What does blockchain mean at its core? Technology
Artificial intelligence mobile assistants, biometric authentication systems, voice and video banking, opening accounts without visiting a digital branch, The contribution of technology to banking is incalculable. Blockchain, or the blockchain network, one of the most popular technologies of recent years, is one particular area where technology is having an impact on the banking sector.
While blockchain technology may seem complex, its basic concept is quite simple. Blockchain, which is essentially a type of database, defines a blockchain structure made up of blocks. Blockchain, which provides secure storage and processing of valuable data, uses a distributed network structure.
What does blockchain mean at its core?
Advances in technology are shaping the banking sector, as are all other industries. This technology is effective for developing new products and services in banking and security.
Since the security of personal data in banking is much more important than in other areas, it has become inevitable to take advantage of modern technology in this area.
Blockchain technology is one part of the financial industry, both in terms of security and in a variety of ways. We explore for you the place and importance of blockchain technology in the financial world.

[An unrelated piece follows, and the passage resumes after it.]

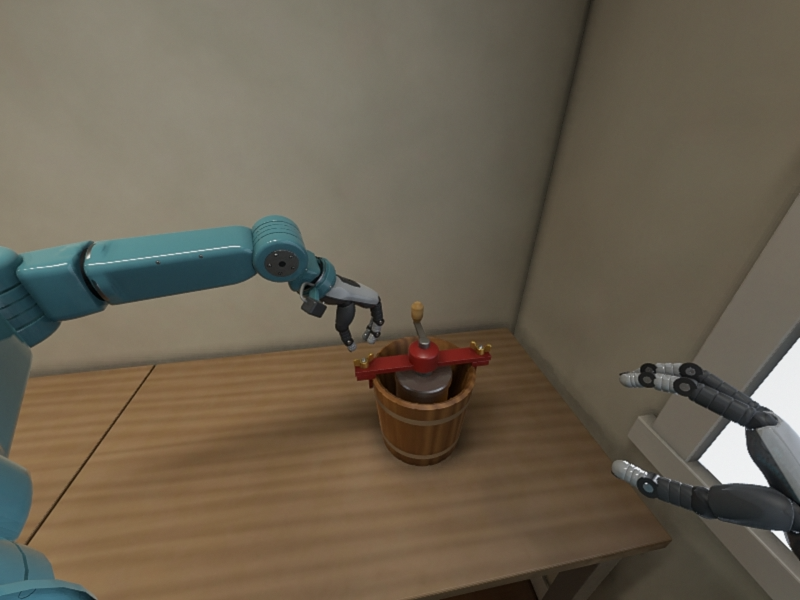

Blockchain, which over time has become used for a variety of purposes in many industries and was even behind the birth of cryptocurrencies, has become a very functional technology for the financial sector as well.
How important is blockchain technology to the financial sector?
In a short period of time, blockchain has been adopted by many international institutions because it facilitates more transparent, secure, fast and efficient business processes in financial institutions.
The benefits arising from the relationship between blockchain and finance can be listed below:
The fact that all transactions on the blockchain network are recorded forever and that blockchain structures cannot be changed increases security.
Transactions made by users on the network are recorded transparently and highly secure. Changing data requires adding other chains and validating other blocks. All of these features minimize security vulnerabilities in the financial sector.
Blockchain completely replaces complex document storage, which is of great importance to financial institutions.
Thanks to transaction protocols called "smart contracts" that can work with the blockchain database, tedious approval processes are minimized.
Operational burdens and costs
In this way, the operational burden and costs of financial institutions are greatly reduced. Blockchain structures are accessible only to network members and cannot be altered by outside interference. All of these features make blockchain an extremely secure structure.
With digital currencies using blockchain technology, money transfer transactions become more secure and faster. Transaction costs are reduced.
Is the banking sector ready for a future with blockchain applications?
Blockchain has brought innovative developments to the banking sector. Like all technological developments in finance, it has adapted quickly. By closely following the development of the blockchain sector, the company has innovated in the U.S. and conducted the first commercial financing pilot transaction using blockchain technology.
Moreover, the data stored on the blockchain is only available to members of the network. Each transaction is stored on the network as a blockchain structure, which are connected in chronol ogical order, forming a secure chain.